И все же, по мере того, как проходили недели после того, как они прибыли в Леонард, он постепенно начинал понимать, что его... разочарование приобрело другую причину. Ту, которая вышла за пределы невольничьего корабля, за пределы Гальтона. Ту, которая, в некотором смысле, была еще более могущественной. Это, безусловно, было более пугающим, поскольку он всегда знал, что никогда на самом деле не разделит ужасающую судьбу, которая постигла так много генетических рабов на протяжении веков. Было мало шансов, что он или Гейл когда-либо подвергнутся прямому насилию со стороны этого Соответствия. Да, их могли казнить - это случалось, хотя и редко. Но Соответствие сделало бы это быстро и безболезненно. Они, вероятно, даже никогда не поймут, что это происходит с ними. Не было и отдаленной вероятности, что они будут принесены в жертву, как могло бы случиться с Гальтоном, потому что они находились в самой сокровенной, самой безопасной матрешке.
Но были и другие, более глубокие страхи, чем простая смерть. Или даже ледяной страх смерти Гейл. Пришло осознание того, что он и женщина, которую он полюбил, не были заперты в том, что было просто самой позолоченной и неотвратимой клеткой галактики. Нет, они были заключены в сердце великого, мрачно-дикого, прекрасного, безжалостного и неудержимого зверя. Они были частью этого... и выхода не было. Спасения нет.
Глядя на геометрическое великолепие Леонарда, он поймал себя на том, что снова рассматривает - впервые в четком фокусе - последние несколько недель жизни своего брата. Что он пропустил за эти недели? Что случилось с Джеком так, что он даже не заметил? Для него самого переломным моментом был эвакуационный отсек на "Принце Санджате", но чем это было для Джека?

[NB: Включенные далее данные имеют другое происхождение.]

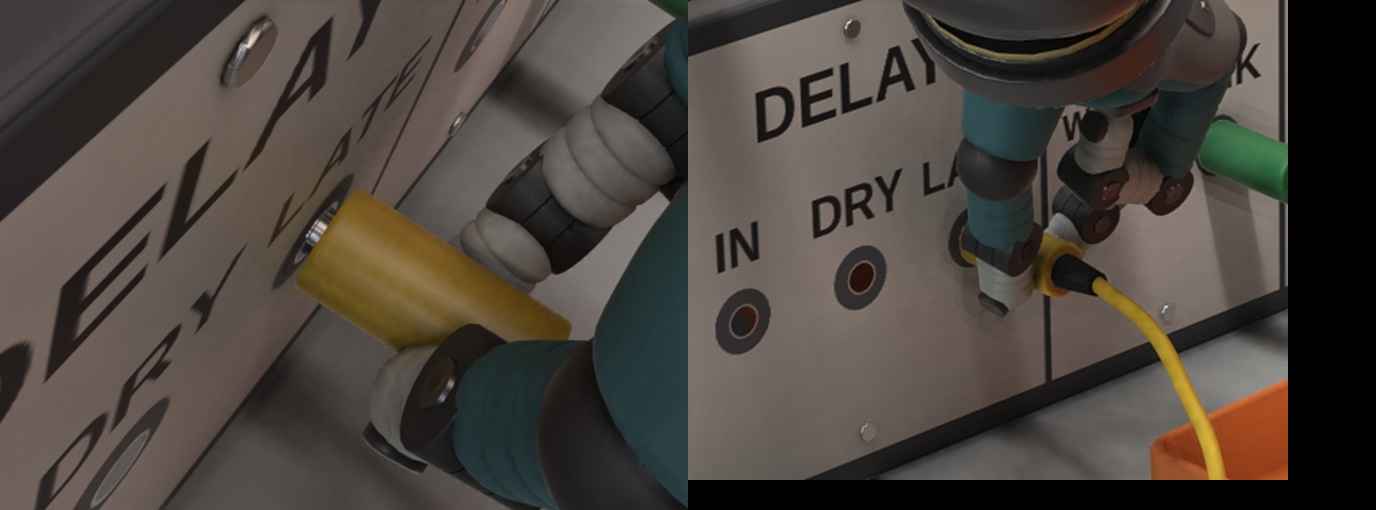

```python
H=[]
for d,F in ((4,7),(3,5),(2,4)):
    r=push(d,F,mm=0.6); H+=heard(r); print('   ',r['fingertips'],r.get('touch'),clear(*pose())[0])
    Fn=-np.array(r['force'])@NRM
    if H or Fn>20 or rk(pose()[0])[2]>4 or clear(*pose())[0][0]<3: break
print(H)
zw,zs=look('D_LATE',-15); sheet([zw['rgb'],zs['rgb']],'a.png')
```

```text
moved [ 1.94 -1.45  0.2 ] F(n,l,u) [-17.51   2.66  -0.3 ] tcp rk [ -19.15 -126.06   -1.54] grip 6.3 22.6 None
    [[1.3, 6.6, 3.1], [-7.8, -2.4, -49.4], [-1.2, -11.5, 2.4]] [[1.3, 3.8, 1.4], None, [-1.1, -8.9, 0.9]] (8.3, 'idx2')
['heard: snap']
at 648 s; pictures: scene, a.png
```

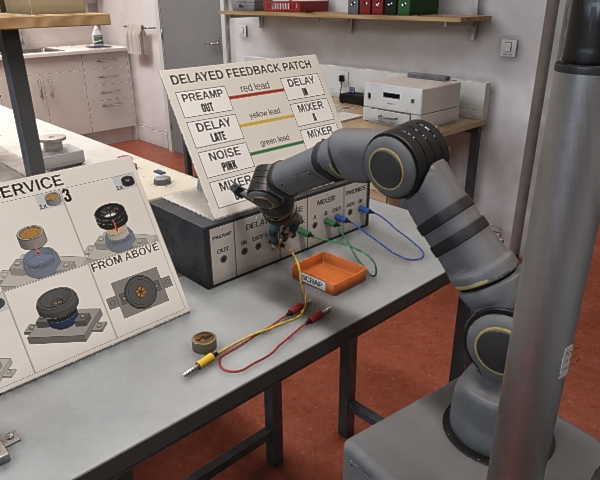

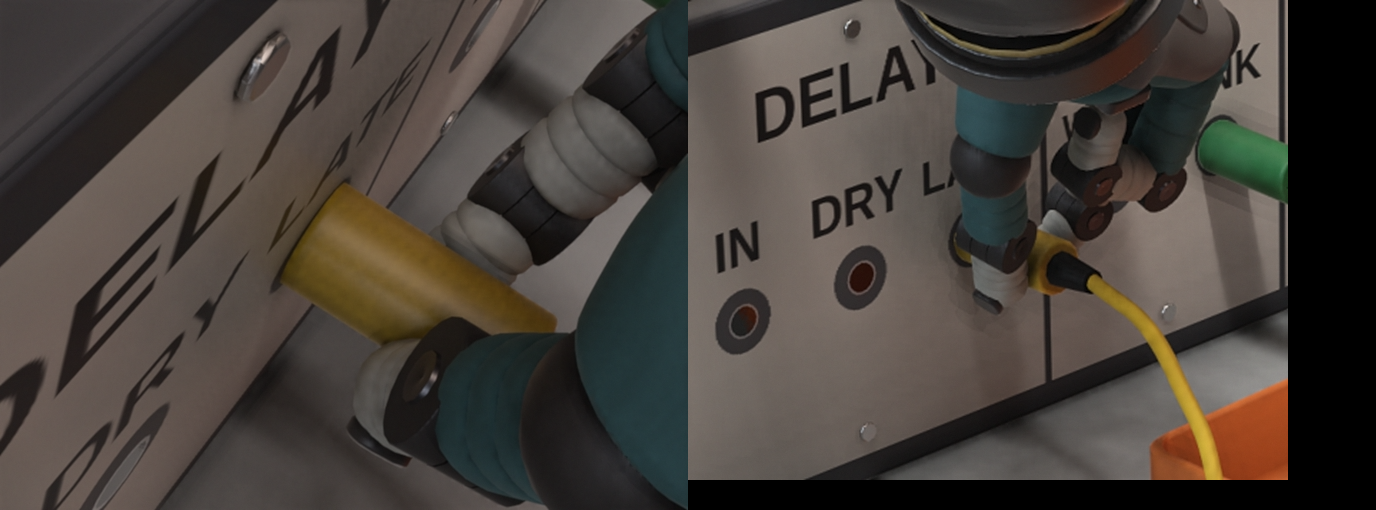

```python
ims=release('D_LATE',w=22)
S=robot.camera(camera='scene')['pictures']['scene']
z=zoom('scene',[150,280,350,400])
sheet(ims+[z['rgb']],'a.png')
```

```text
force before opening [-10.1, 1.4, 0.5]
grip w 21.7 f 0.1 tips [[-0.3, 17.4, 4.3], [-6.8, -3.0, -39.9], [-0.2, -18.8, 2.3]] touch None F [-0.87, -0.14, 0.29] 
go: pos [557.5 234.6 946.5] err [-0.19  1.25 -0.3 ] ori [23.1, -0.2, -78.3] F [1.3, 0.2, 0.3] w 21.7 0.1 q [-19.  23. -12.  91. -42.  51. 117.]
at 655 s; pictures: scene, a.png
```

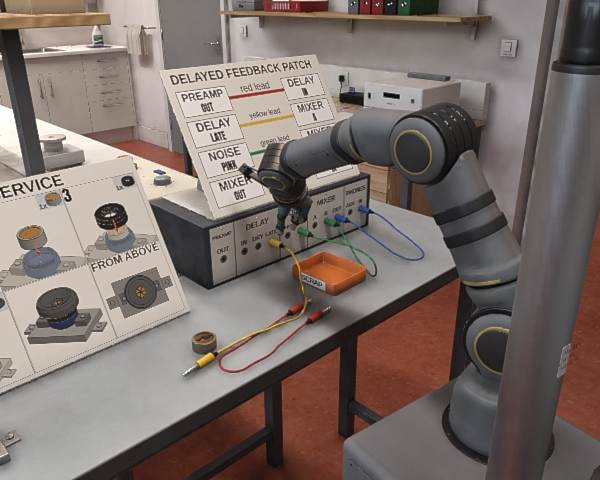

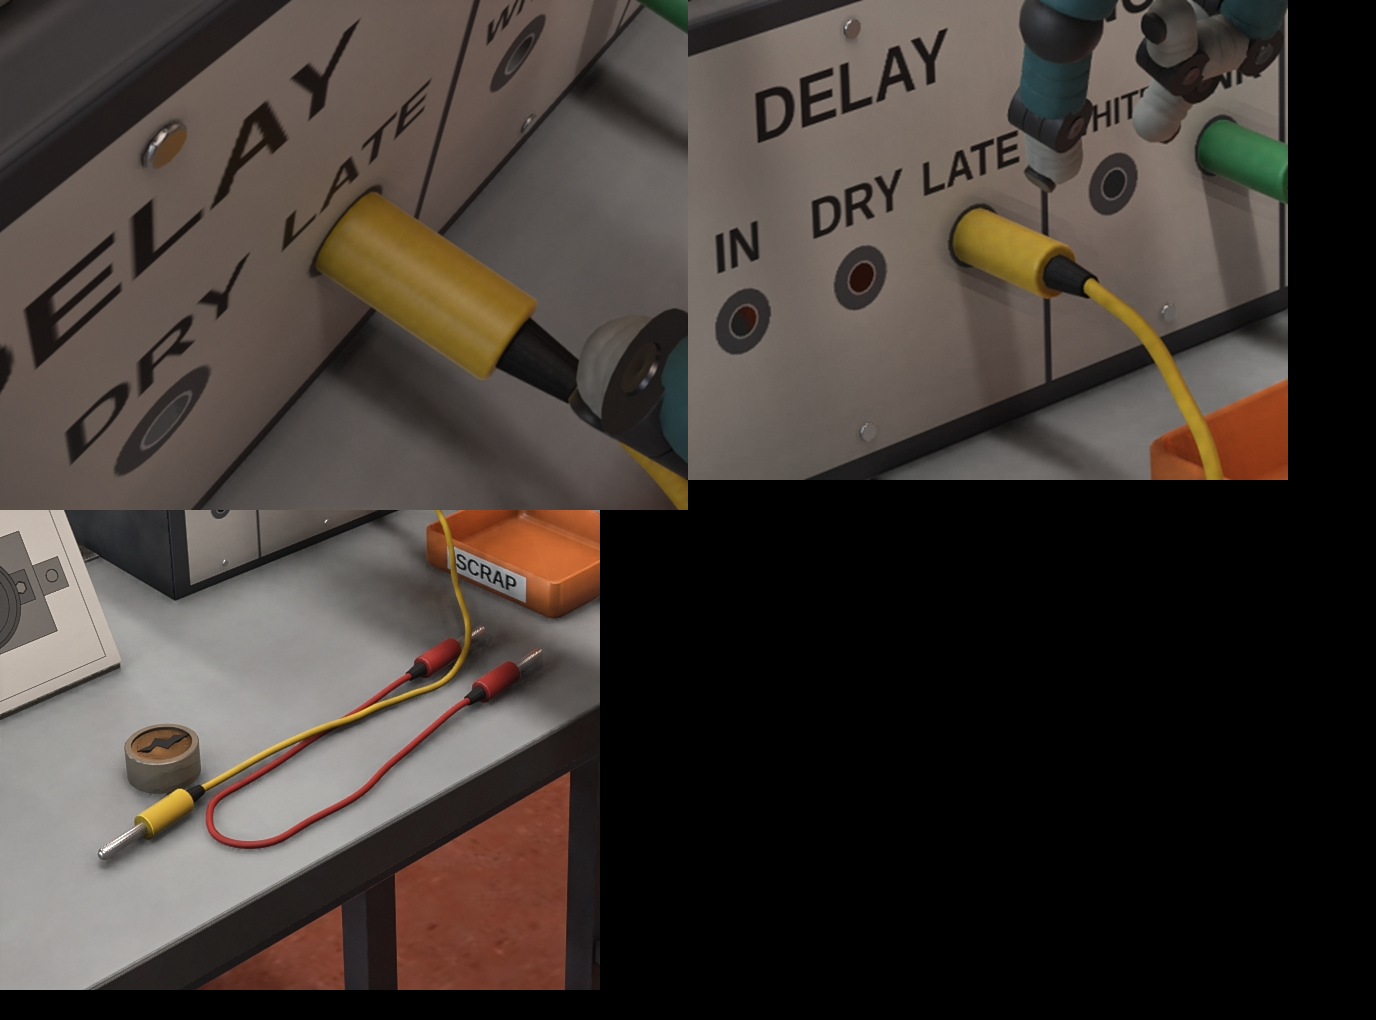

Он никогда не узнает. Он знал, что никогда не узнает, и как бы это его ни огорчало, он обнаружил, что может принять это. Потому что он действительно знал вот что: его брат нашел выход. Не тот, который позволил ему выжить, а побег из ловушки, которая захлопнулась над Заком. Из ловушки быть частью зверя. Побег, теперь он знал - зная Джека таким, каким он был, видя ясными глазами, - в котором Джек нанес ответный удар по этому ужасу. Он учел свою смерть... потому что его брат не умер бы по-другому.
Яростная гордость и удовлетворение вспыхнули в нем при этой мысли, и все же он никак не мог подражать Джеку. Не на Дарии Гамма. Смерть? Да, это он мог бы найти. Но искупление, шанс на самом деле чего-то добиться - это был совершенно другой вызов.
Он постоял, глядя на город еще мгновение, затем отвернулся от вида и вернулся к своему столу. Предстояла еще работа, и у него по-прежнему не было ответов.
И теперь ему также нужно было думать о Гейл.
На настольном компьютере Гейл мигнул индикатор сообщения, когда она добралась до своего офиса. Она поморщилась и нажала клавишу подтверждения.
– Соланж хочет вас видеть, - произнес сгенерированный компьютером голос.
– Она ждет вас в своем кабинете.
Вот и все. Никаких объяснений почему, и спросить было не у кого, поэтому Гейл просто пожала плечами, вышла за дверь и направилась по длинному коридору в кабинет своей начальницы.
Дверь была открыта, когда она добралась туда, и она вошла в нее без стука. Они с Соланж довольно хорошо ладили.